3.3. In Vitro Drug Release from Coated Implants
The results described in previous sections show that these implants can be used for sustained drug delivery over periods of several weeks. The treatment of some medical conditions, especially chronic conditions, can be improved significantly with drug delivery devices capable of providing drug release over prolonged periods of time. These periods of time range from months up to years for potent compounds such as hormones. Examples of this will be the treatment of chronic conditions or even pre-exposure prophylaxis of human immunodeficiency disease (HIV).

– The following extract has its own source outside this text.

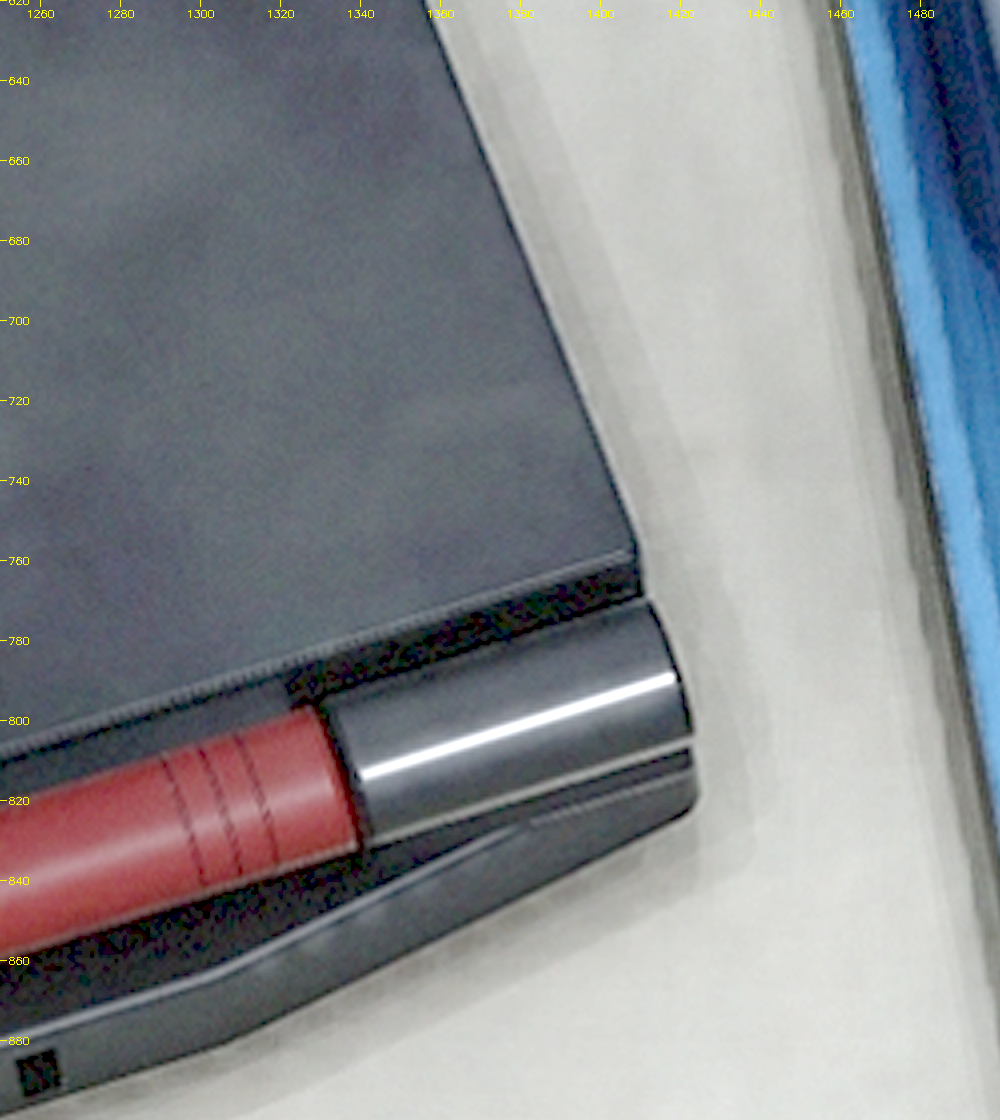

A good alternative to obtain implants with prolonged drug release profiles is to coat them with a membrane capable of sustaining drug release [55
]. Accordingly, a simple dip coating procedure can be used to prepare implants with prolonged drug release profiles. Accordingly, a thin film covers the surface of the implant acting as a rate controlling membrane [9
]. Figure 9
shows the release profile of MB from implants (Implant B) coated with a PCL-based formulation. It can be seen that the PCL rate controlling membrane is capable of providing sustained drug releases over periods of 300 days. Interestingly, non-coated equivalent implants showed MB release profiles extended over only four days (Figure 6
). These results suggest that PCL coating could be an ideal approach for applications that require drug release over longer periods of time. PCL has been described previously as a good candidate to prepare rate controlling membranes for drug delivery applications [9
]. PEG membranes have been used before to release tenofovir alafenamide for HIV pre-exposure prophylaxis [56
]. These systems achieved prolonged releases between 100 and 200 days. Considering that tenofovir alafenamide shows a lower water solubility than MB, the system described has great potential for sustaining the release of hydrophilic molecules as MB showed up to 300 days of release.